In Brasilien blickt man heuer kritisch auf die Vorgänge vor vier Jahren im noblen Dorf des Kantons Luzern. Die Sportagentur «Gazeta Press» spricht unverblümt vom «Trauma von Weggis». Der kleine Schweizer Ort sei ein «Synonym für Party, Desorganisation und Überexposition der Spieler», kommentiert die grosse Tageszeitung «O Globo» in ihrer Onlineausgabe. Am Vierwaldstättersee habe mitten im Sommer ein «Karnevals-Klima» geherrscht. Und Rodrigo Paiva, Mediensprecher des nationalen Fussballverbands CBF, spricht in Zusammenhang mit der Luzerner Gemeinde von «Big Brother Seleção». Das Nationalteam sei die ganze Zeit von Kamerateams und Fans beobachtet worden. Das habe die Konzentration der Spieler behindert.
Die Schmach von 2006
Die WM 2006 war für die Brasilianer traumatisch. Mit viel Selbstbewusstsein gestartet, absolvierten sie die Vorrunde zwar souverän: 9 Punkte und ein Torverhältnis von 7:1. Doch mit Australien, Kroatien und Japan waren die Gegner schwach. Im Viertelfinal war schon Endstation für den Turnierfavoriten, Frankreich rang die Ballkünstler aus Südamerika mit 1:0 nieder. Eine für die erfolgsverwöhnte Fussballnation viel zu frühes Ausscheiden.

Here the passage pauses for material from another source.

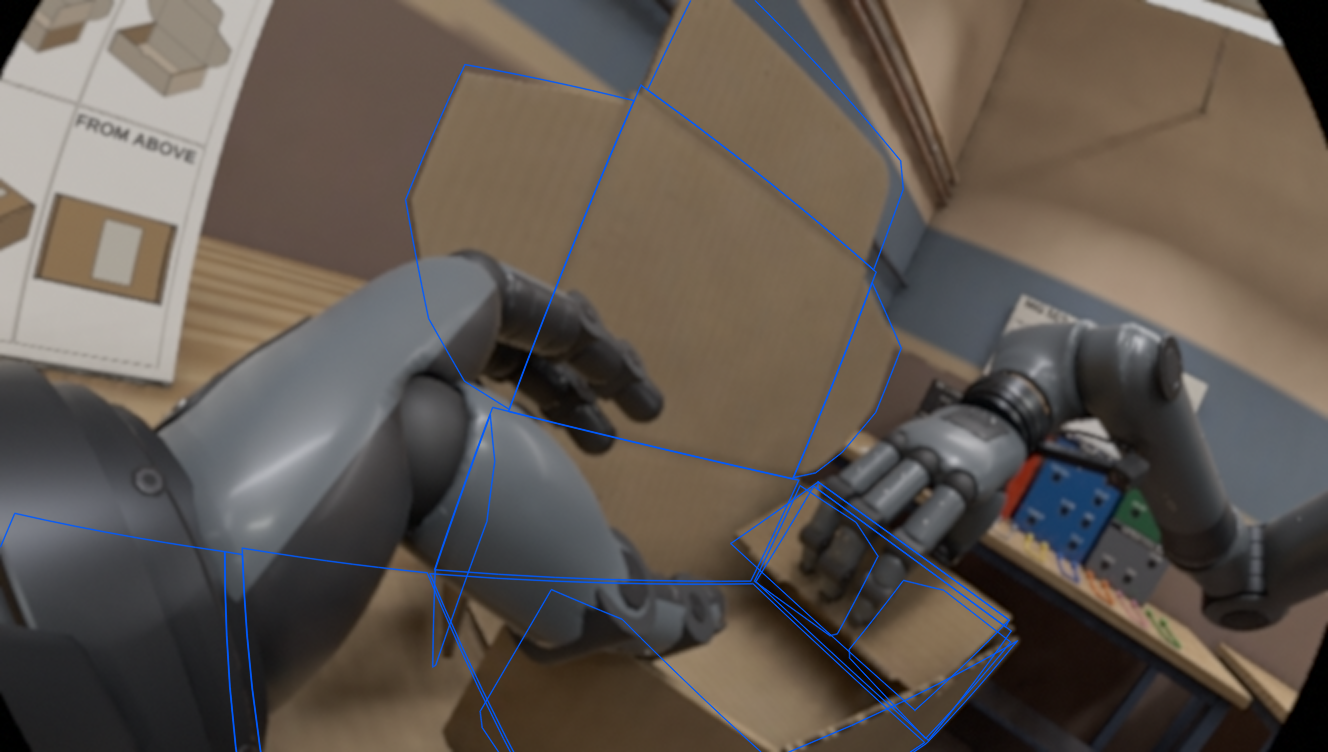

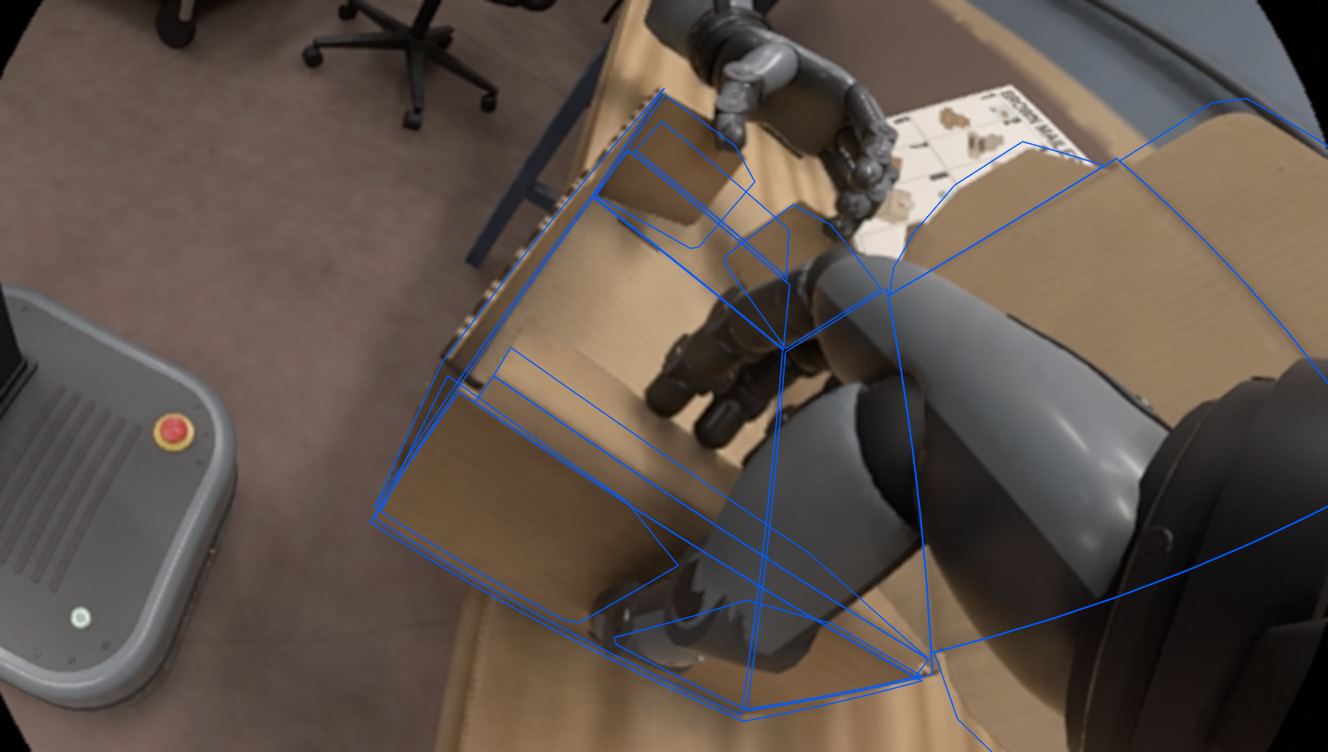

Dunga will die Fehler von 2006 auf keinen Fall wiederholen. «Es ist klar, dass wir nicht zulassen, was ich selbst in Weggis gesehen oder über Weggis gehört habe», erklärte der brasilianische Nationaltrainer an einer Medienkonferenz. Er suche ein Gleichgewicht zwischen totaler Abschottung und exzessiver Zurschaustellung der Spieler. Die Gesundheitstests und das Konditionstraining hat die Seleção in der Stadt Curitíba absolviert. Seit letzter Woche trainiert sie bereits in Südafrika.
«Absurder Exzess»
Die Geheimniskrämerei ist derart gross, dass der Mannschaftsbus getönte Scheiben hat. Und nicht nur das Trainingsgelände der Brasilianer ist völlig abgeschottet. Der nationale Verband stellt auch sicher, dass die Spieler zwischen Camp und Hotel keinerlei Kontakt zu den Fans oder Medien haben. Das wiederum geht einigen zu weit. Der ESPN-Sportjournalist Fernando Gavini schreibt in seinem Blog: «Was 2006 in Weggis passiert ist, war ein absurder Exzess. Aber was nun passiert, ist ein ebensolcher.»